US-based ConocoPhillips submitted an offer for block SS-07, and India's ONGC Videsh Ltd. for SS-04 and SS-09. The six to be re-offered are SS-02, SS-03, SS-06, SS-08, SS-10 and SS-11.

Petrobangla has completed its evaluation of the bids received and has sent its recommendation that the blocks be awarded to both bidders to the Energy Division for final approval.

Bangladesh launched its fourth bidding round for oil and gas exploration last December, offering 12 offshore blocks, nine in shallow and three in deep water.

After the deepwater blocks attracted little interest, Petrobangla suspended bidding while it sweetened the production sharing contract terms. It is awaiting final Cabinet committee approval for the changes, which have been endorsed by the Energy Ministry, and has yet to announce the new deadline for deepwater bids.
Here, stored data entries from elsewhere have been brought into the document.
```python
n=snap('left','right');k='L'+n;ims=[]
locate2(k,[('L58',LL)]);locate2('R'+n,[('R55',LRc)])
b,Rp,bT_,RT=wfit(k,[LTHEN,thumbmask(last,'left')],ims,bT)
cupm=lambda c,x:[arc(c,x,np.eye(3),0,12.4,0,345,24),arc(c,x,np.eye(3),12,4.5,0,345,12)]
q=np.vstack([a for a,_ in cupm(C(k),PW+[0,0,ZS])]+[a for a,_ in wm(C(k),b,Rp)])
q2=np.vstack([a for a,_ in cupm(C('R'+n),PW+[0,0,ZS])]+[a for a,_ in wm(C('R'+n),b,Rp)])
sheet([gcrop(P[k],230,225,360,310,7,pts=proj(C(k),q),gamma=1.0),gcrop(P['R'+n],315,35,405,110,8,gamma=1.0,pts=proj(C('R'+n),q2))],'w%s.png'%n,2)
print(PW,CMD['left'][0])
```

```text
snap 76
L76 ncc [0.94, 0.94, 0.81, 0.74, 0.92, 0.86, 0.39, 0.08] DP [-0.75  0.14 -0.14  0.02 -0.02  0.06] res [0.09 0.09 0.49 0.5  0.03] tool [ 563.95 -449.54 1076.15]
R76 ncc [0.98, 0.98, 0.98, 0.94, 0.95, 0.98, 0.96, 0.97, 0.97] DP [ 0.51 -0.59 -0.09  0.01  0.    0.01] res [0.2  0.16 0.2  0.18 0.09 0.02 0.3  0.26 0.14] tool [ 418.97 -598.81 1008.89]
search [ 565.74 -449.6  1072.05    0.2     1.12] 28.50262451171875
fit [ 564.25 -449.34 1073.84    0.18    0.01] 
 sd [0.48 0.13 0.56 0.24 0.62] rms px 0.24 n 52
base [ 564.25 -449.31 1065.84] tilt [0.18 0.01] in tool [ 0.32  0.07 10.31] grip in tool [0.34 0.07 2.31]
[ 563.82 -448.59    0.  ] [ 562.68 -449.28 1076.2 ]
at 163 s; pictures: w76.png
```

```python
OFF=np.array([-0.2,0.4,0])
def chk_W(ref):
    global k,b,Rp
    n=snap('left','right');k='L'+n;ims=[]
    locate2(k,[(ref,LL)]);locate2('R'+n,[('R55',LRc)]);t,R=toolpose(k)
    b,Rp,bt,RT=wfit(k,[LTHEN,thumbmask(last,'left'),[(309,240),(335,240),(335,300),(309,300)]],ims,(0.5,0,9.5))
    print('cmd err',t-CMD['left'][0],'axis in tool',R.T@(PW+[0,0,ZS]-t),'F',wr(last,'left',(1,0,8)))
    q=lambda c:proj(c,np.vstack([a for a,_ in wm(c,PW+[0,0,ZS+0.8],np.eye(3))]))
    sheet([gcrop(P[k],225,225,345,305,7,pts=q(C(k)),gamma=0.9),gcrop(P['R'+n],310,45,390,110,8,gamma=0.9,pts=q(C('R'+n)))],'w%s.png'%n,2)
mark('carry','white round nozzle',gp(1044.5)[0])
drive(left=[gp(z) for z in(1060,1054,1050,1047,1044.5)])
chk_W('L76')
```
A Bangladeshi agent for an international oil company said Petrobangla may also have to also sweeten the terms for the shallow water blocks if it wants to attract more bids.

"Merely re-tendering the shallow water blocks will be not enough to attract IOCs," Farid Uddin said.

Under the current PSC model for shallow water blocks, state-owned Bangladesh Petroleum Exploration and Production, or Bapex, will take a 10% carried interest stake. The gas price is pegged to high sulfur fuel oil prices, with the floor price fixed at $100/mt and ceiling price $200/mt, which works out to around $5.50/Mcf before 37.5% corporate tax.

'COMPETITIVE WITH NEIGHBORS'

For deepwater blocks, Petrobangla intends to raise the wellhead price of gas produced, provide a "tax holiday" for the duration of the contract, allow direct sales of 50% of output to third parties -- bypassing Petrobangla's first right of refusal -- and raise the cost recovery limit to a maximum 70%/year, up from 55% earlier.

"We want to ensure that the terms and conditions of the PSCs for our deepwater blocks are competitive to those of neighboring countries India and Myanmar," Petrobangla's Director for PSC, Muhammad Imaduddin, said earlier.

Petrobangla also wants to raise the ceiling price of HSFO, to which gas prices are pegged, to $220/mt for deepwater blocks, compared with $200/mt for shallow water blocks, which would equate to a gas price of $6.50/Mcf when HSFO is $220/mt, he said.

In Bangladesh's previous 2008 bidding round, the floor price for HSFO was fixed at $70/mt and the ceiling price at $180/mt.

Bangladesh offered 28 offshore blocks in that round, but response was poor due to the country's maritime boundary disputes with Myanmar and India.

The country could award only parts of two deepwater gas blocks, DS-08-10 and DS-08-11, to ConocoPhillips, due to the disputes, and only after three years of negotiations. Tullow was awarded shallow water block SS-08-05 in the Bay of Bengal but a PSC has yet to be signed as it lies in disputed waters.